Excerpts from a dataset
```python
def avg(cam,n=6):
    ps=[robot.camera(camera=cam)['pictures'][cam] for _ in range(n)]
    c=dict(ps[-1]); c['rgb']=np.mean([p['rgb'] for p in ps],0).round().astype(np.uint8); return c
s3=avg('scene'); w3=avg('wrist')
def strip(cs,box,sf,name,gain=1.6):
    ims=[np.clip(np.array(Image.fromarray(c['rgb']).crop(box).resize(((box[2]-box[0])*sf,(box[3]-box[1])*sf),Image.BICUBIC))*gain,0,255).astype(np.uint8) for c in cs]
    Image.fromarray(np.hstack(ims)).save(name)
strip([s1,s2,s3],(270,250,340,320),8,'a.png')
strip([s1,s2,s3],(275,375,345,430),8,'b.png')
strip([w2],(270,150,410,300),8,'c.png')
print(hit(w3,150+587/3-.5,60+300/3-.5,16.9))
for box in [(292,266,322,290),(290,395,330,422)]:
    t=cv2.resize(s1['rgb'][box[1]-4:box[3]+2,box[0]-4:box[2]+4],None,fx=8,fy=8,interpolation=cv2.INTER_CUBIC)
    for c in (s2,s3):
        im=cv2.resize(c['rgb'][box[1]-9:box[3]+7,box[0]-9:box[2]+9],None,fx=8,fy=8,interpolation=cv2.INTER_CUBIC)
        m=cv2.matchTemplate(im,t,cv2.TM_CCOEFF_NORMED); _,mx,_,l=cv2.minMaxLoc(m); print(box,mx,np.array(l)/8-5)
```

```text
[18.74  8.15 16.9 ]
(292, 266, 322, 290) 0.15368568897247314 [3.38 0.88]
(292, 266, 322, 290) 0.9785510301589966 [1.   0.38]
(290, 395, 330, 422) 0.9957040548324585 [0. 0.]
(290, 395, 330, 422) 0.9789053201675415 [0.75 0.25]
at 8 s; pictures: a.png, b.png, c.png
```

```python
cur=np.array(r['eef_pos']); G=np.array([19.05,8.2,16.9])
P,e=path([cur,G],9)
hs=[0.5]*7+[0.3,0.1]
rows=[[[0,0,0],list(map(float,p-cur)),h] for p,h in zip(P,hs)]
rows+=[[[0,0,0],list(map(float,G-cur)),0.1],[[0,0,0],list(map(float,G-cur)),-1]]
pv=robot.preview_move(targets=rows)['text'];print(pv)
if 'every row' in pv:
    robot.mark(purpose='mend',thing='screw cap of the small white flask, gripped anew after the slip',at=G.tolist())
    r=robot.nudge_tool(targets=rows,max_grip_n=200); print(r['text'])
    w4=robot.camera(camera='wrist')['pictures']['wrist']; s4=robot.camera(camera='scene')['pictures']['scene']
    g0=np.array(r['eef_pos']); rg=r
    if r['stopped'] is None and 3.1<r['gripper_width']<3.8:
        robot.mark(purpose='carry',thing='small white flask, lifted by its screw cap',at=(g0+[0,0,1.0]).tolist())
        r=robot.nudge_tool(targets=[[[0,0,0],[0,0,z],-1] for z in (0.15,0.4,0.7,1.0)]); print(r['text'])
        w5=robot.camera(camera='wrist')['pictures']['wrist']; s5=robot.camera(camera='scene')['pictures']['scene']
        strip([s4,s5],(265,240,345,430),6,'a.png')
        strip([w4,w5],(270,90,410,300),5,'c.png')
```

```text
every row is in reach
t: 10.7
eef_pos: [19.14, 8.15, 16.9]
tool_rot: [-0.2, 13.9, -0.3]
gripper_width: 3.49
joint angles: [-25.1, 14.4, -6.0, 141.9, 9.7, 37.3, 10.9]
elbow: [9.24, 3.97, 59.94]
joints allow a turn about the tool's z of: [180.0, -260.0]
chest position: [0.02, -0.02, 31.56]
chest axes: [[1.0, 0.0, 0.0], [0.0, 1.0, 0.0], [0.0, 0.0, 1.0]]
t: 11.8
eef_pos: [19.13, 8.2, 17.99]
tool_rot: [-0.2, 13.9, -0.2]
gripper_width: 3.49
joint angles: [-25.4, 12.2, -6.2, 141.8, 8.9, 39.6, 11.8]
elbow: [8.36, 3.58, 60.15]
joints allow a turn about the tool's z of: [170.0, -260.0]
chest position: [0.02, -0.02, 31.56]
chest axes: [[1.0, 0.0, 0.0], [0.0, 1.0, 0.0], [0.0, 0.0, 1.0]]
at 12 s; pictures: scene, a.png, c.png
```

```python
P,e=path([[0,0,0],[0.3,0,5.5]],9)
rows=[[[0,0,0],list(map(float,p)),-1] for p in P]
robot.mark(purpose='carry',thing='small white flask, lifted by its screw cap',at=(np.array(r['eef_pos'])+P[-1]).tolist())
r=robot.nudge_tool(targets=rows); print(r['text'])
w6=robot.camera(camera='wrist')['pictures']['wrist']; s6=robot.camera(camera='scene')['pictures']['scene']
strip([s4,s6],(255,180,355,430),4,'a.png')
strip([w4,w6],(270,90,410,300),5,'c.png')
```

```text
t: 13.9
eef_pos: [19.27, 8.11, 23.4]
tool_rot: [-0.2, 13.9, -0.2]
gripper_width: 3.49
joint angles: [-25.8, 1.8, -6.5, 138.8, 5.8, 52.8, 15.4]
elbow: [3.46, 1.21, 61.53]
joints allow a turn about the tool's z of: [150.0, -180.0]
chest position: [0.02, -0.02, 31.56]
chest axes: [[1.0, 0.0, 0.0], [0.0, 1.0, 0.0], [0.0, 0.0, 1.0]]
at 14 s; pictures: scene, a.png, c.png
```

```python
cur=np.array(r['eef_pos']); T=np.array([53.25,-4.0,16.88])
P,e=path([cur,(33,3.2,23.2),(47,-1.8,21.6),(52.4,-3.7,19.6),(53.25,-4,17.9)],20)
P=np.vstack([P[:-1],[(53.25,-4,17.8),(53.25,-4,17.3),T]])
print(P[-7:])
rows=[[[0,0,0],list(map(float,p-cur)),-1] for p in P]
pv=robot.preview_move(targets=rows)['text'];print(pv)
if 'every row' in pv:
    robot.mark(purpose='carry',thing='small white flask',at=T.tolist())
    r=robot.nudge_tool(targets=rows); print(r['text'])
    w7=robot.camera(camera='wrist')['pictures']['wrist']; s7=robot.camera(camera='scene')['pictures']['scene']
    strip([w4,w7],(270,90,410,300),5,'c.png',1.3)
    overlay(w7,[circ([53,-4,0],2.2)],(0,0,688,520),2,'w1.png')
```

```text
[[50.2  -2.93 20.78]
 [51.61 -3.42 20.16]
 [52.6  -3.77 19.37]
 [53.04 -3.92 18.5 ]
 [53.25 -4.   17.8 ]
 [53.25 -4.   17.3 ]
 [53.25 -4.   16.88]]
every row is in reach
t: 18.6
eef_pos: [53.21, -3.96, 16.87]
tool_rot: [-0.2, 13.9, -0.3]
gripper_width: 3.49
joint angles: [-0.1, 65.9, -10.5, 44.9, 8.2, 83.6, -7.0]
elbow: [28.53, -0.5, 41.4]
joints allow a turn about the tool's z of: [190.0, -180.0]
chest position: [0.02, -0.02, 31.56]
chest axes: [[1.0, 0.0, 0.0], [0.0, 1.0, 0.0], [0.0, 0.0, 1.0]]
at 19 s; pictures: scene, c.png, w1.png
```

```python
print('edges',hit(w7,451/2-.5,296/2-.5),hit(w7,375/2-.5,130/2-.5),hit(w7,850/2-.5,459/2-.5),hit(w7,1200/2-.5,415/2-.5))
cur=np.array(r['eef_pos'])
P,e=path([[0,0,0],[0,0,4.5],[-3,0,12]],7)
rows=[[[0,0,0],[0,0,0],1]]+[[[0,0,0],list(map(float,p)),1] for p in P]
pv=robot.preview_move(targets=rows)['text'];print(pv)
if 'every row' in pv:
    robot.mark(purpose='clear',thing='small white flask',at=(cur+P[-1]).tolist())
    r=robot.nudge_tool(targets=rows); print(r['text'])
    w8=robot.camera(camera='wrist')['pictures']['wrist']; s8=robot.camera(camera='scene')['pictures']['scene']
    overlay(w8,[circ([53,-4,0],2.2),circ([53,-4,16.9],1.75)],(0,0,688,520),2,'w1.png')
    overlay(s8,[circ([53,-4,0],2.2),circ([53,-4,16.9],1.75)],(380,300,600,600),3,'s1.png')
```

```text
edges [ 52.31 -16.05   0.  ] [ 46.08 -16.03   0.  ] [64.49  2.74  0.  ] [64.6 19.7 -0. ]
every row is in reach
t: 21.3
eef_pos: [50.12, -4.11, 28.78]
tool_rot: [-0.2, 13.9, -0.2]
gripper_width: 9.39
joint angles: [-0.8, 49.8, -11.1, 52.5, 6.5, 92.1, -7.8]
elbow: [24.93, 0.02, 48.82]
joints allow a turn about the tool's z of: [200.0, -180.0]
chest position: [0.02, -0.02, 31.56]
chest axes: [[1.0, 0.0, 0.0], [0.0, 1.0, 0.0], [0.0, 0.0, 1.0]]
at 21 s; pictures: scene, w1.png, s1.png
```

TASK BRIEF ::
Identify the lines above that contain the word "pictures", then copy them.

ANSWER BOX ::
    ps=[robot.camera(camera=cam)['pictures'][cam] for _ in range(n)]
at 8 s; pictures: a.png, b.png, c.png
    w4=robot.camera(camera='wrist')['pictures']['wrist']; s4=robot.camera(camera='scene')['pictures']['scene']
        w5=robot.camera(camera='wrist')['pictures']['wrist']; s5=robot.camera(camera='scene')['pictures']['scene']
at 12 s; pictures: scene, a.png, c.png
w6=robot.camera(camera='wrist')['pictures']['wrist']; s6=robot.camera(camera='scene')['pictures']['scene']
at 14 s; pictures: scene, a.png, c.png
    w7=robot.camera(camera='wrist')['pictures']['wrist']; s7=robot.camera(camera='scene')['pictures']['scene']
at 19 s; pictures: scene, c.png, w1.png
    w8=robot.camera(camera='wrist')['pictures']['wrist']; s8=robot.camera(camera='scene')['pictures']['scene']
at 21 s; pictures: scene, w1.png, s1.png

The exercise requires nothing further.